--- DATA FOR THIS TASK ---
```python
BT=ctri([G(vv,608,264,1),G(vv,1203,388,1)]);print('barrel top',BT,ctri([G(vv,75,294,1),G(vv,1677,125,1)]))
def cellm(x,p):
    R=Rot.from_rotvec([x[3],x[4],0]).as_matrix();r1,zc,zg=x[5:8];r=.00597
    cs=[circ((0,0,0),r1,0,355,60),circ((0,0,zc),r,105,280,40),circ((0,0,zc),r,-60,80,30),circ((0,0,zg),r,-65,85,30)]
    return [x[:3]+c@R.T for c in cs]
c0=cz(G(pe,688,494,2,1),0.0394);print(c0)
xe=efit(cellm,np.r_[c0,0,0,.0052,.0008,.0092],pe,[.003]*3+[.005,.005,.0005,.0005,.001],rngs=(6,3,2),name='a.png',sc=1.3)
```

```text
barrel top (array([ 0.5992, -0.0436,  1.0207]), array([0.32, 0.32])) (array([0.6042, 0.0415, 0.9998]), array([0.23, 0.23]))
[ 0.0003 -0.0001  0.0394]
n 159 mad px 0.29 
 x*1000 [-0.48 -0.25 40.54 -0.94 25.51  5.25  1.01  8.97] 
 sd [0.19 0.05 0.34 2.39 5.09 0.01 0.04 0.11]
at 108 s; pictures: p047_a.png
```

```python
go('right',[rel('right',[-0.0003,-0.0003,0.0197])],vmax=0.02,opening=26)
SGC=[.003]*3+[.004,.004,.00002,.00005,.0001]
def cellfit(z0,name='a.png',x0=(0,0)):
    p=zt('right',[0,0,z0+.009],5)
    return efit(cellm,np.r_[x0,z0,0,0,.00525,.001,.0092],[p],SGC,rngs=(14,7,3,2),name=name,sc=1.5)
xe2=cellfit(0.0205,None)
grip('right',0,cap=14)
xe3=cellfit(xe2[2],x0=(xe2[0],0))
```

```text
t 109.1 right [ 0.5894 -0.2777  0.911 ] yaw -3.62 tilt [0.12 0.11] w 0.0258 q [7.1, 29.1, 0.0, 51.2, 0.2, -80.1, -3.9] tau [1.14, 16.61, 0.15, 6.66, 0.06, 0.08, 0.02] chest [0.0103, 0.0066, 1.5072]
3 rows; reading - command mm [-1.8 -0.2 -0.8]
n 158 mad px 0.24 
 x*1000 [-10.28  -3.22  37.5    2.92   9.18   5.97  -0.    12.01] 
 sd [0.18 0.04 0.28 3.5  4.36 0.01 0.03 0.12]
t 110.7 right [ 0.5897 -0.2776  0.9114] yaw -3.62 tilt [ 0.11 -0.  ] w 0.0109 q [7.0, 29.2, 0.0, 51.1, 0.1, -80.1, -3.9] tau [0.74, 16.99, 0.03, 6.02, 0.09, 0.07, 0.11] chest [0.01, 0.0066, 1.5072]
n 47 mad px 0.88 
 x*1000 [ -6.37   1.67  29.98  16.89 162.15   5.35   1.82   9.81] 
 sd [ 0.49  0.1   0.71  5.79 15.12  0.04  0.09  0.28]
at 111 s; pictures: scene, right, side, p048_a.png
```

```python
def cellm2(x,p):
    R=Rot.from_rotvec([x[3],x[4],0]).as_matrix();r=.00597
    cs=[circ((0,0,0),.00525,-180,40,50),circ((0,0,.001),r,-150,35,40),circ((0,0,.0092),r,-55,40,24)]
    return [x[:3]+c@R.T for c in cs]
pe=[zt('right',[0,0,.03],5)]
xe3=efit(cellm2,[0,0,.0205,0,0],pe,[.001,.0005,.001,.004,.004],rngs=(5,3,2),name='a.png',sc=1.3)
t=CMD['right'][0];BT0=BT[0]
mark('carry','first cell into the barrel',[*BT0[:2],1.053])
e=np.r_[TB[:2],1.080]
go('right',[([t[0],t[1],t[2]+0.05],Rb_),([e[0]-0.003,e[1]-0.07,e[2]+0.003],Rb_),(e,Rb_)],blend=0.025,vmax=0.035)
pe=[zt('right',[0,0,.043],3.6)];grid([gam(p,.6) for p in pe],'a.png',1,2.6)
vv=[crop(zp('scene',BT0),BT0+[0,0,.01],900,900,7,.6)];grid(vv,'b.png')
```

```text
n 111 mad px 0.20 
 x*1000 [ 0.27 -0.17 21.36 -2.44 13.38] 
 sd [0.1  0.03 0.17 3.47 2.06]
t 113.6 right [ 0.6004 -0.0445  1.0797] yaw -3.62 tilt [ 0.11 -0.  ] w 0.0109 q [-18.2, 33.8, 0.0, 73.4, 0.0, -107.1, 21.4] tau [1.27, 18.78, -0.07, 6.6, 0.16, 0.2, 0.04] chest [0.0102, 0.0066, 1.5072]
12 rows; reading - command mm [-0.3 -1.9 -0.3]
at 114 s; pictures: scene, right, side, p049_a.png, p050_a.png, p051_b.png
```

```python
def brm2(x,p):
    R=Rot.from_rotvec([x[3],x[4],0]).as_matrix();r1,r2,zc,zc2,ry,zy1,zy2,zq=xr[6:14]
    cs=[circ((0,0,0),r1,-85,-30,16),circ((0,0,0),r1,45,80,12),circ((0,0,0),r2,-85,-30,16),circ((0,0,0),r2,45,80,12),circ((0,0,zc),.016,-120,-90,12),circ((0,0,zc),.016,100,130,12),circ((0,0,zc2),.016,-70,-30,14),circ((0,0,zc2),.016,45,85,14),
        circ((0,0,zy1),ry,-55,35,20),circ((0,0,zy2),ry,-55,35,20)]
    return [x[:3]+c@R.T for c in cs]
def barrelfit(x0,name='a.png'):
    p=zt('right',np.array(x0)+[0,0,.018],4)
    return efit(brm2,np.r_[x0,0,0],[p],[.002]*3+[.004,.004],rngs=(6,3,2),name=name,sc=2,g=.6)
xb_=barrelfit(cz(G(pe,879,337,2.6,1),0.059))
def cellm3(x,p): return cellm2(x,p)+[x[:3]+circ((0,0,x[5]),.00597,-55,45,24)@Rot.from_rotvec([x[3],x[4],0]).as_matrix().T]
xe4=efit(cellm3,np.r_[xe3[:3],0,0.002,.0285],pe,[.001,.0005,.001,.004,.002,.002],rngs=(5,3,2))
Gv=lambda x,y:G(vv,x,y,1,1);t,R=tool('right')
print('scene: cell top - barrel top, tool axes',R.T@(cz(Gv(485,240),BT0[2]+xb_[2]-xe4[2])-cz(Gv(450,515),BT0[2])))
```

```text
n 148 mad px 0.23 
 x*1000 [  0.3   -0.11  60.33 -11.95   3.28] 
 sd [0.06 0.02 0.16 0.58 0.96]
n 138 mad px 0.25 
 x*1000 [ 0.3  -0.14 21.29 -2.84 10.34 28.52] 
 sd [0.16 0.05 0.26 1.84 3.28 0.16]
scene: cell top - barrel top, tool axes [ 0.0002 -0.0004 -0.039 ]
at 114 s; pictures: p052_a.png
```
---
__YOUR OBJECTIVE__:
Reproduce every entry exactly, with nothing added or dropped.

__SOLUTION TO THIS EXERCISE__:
```python
BT=ctri([G(vv,608,264,1),G(vv,1203,388,1)]);print('barrel top',BT,ctri([G(vv,75,294,1),G(vv,1677,125,1)]))
def cellm(x,p):
    R=Rot.from_rotvec([x[3],x[4],0]).as_matrix();r1,zc,zg=x[5:8];r=.00597
    cs=[circ((0,0,0),r1,0,355,60),circ((0,0,zc),r,105,280,40),circ((0,0,zc),r,-60,80,30),circ((0,0,zg),r,-65,85,30)]
    return [x[:3]+c@R.T for c in cs]
c0=cz(G(pe,688,494,2,1),0.0394);print(c0)
xe=efit(cellm,np.r_[c0,0,0,.0052,.0008,.0092],pe,[.003]*3+[.005,.005,.0005,.0005,.001],rngs=(6,3,2),name='a.png',sc=1.3)
```

```text
barrel top (array([ 0.5992, -0.0436,  1.0207]), array([0.32, 0.32])) (array([0.6042, 0.0415, 0.9998]), array([0.23, 0.23]))
[ 0.0003 -0.0001  0.0394]
n 159 mad px 0.29 
 x*1000 [-0.48 -0.25 40.54 -0.94 25.51  5.25  1.01  8.97] 
 sd [0.19 0.05 0.34 2.39 5.09 0.01 0.04 0.11]
at 108 s; pictures: p047_a.png
```

```python
go('right',[rel('right',[-0.0003,-0.0003,0.0197])],vmax=0.02,opening=26)
SGC=[.003]*3+[.004,.004,.00002,.00005,.0001]
def cellfit(z0,name='a.png',x0=(0,0)):
    p=zt('right',[0,0,z0+.009],5)
    return efit(cellm,np.r_[x0,z0,0,0,.00525,.001,.0092],[p],SGC,rngs=(14,7,3,2),name=name,sc=1.5)
xe2=cellfit(0.0205,None)
grip('right',0,cap=14)
xe3=cellfit(xe2[2],x0=(xe2[0],0))
```

```text
t 109.1 right [ 0.5894 -0.2777  0.911 ] yaw -3.62 tilt [0.12 0.11] w 0.0258 q [7.1, 29.1, 0.0, 51.2, 0.2, -80.1, -3.9] tau [1.14, 16.61, 0.15, 6.66, 0.06, 0.08, 0.02] chest [0.0103, 0.0066, 1.5072]
3 rows; reading - command mm [-1.8 -0.2 -0.8]
n 158 mad px 0.24 
 x*1000 [-10.28  -3.22  37.5    2.92   9.18   5.97  -0.    12.01] 
 sd [0.18 0.04 0.28 3.5  4.36 0.01 0.03 0.12]
t 110.7 right [ 0.5897 -0.2776  0.9114] yaw -3.62 tilt [ 0.11 -0.  ] w 0.0109 q [7.0, 29.2, 0.0, 51.1, 0.1, -80.1, -3.9] tau [0.74, 16.99, 0.03, 6.02, 0.09, 0.07, 0.11] chest [0.01, 0.0066, 1.5072]
n 47 mad px 0.88 
 x*1000 [ -6.37   1.67  29.98  16.89 162.15   5.35   1.82   9.81] 
 sd [ 0.49  0.1   0.71  5.79 15.12  0.04  0.09  0.28]
at 111 s; pictures: scene, right, side, p048_a.png
```

```python
def cellm2(x,p):
    R=Rot.from_rotvec([x[3],x[4],0]).as_matrix();r=.00597
    cs=[circ((0,0,0),.00525,-180,40,50),circ((0,0,.001),r,-150,35,40),circ((0,0,.0092),r,-55,40,24)]
    return [x[:3]+c@R.T for c in cs]
pe=[zt('right',[0,0,.03],5)]
xe3=efit(cellm2,[0,0,.0205,0,0],pe,[.001,.0005,.001,.004,.004],rngs=(5,3,2),name='a.png',sc=1.3)
t=CMD['right'][0];BT0=BT[0]
mark('carry','first cell into the barrel',[*BT0[:2],1.053])
e=np.r_[TB[:2],1.080]
go('right',[([t[0],t[1],t[2]+0.05],Rb_),([e[0]-0.003,e[1]-0.07,e[2]+0.003],Rb_),(e,Rb_)],blend=0.025,vmax=0.035)
pe=[zt('right',[0,0,.043],3.6)];grid([gam(p,.6) for p in pe],'a.png',1,2.6)
vv=[crop(zp('scene',BT0),BT0+[0,0,.01],900,900,7,.6)];grid(vv,'b.png')
```

```text
n 111 mad px 0.20 
 x*1000 [ 0.27 -0.17 21.36 -2.44 13.38] 
 sd [0.1  0.03 0.17 3.47 2.06]
t 113.6 right [ 0.6004 -0.0445  1.0797] yaw -3.62 tilt [ 0.11 -0.  ] w 0.0109 q [-18.2, 33.8, 0.0, 73.4, 0.0, -107.1, 21.4] tau [1.27, 18.78, -0.07, 6.6, 0.16, 0.2, 0.04] chest [0.0102, 0.0066, 1.5072]
12 rows; reading - command mm [-0.3 -1.9 -0.3]
at 114 s; pictures: scene, right, side, p049_a.png, p050_a.png, p051_b.png
```

```python
def brm2(x,p):
    R=Rot.from_rotvec([x[3],x[4],0]).as_matrix();r1,r2,zc,zc2,ry,zy1,zy2,zq=xr[6:14]
    cs=[circ((0,0,0),r1,-85,-30,16),circ((0,0,0),r1,45,80,12),circ((0,0,0),r2,-85,-30,16),circ((0,0,0),r2,45,80,12),circ((0,0,zc),.016,-120,-90,12),circ((0,0,zc),.016,100,130,12),circ((0,0,zc2),.016,-70,-30,14),circ((0,0,zc2),.016,45,85,14),
        circ((0,0,zy1),ry,-55,35,20),circ((0,0,zy2),ry,-55,35,20)]
    return [x[:3]+c@R.T for c in cs]
def barrelfit(x0,name='a.png'):
    p=zt('right',np.array(x0)+[0,0,.018],4)
    return efit(brm2,np.r_[x0,0,0],[p],[.002]*3+[.004,.004],rngs=(6,3,2),name=name,sc=2,g=.6)
xb_=barrelfit(cz(G(pe,879,337,2.6,1),0.059))
def cellm3(x,p): return cellm2(x,p)+[x[:3]+circ((0,0,x[5]),.00597,-55,45,24)@Rot.from_rotvec([x[3],x[4],0]).as_matrix().T]
xe4=efit(cellm3,np.r_[xe3[:3],0,0.002,.0285],pe,[.001,.0005,.001,.004,.002,.002],rngs=(5,3,2))
Gv=lambda x,y:G(vv,x,y,1,1);t,R=tool('right')
print('scene: cell top - barrel top, tool axes',R.T@(cz(Gv(485,240),BT0[2]+xb_[2]-xe4[2])-cz(Gv(450,515),BT0[2])))
```

```text
n 148 mad px 0.23 
 x*1000 [  0.3   -0.11  60.33 -11.95   3.28] 
 sd [0.06 0.02 0.16 0.58 0.96]
n 138 mad px 0.25 
 x*1000 [ 0.3  -0.14 21.29 -2.84 10.34 28.52] 
 sd [0.16 0.05 0.26 1.84 3.28 0.16]
scene: cell top - barrel top, tool axes [ 0.0002 -0.0004 -0.039 ]
at 114 s; pictures: p052_a.png
```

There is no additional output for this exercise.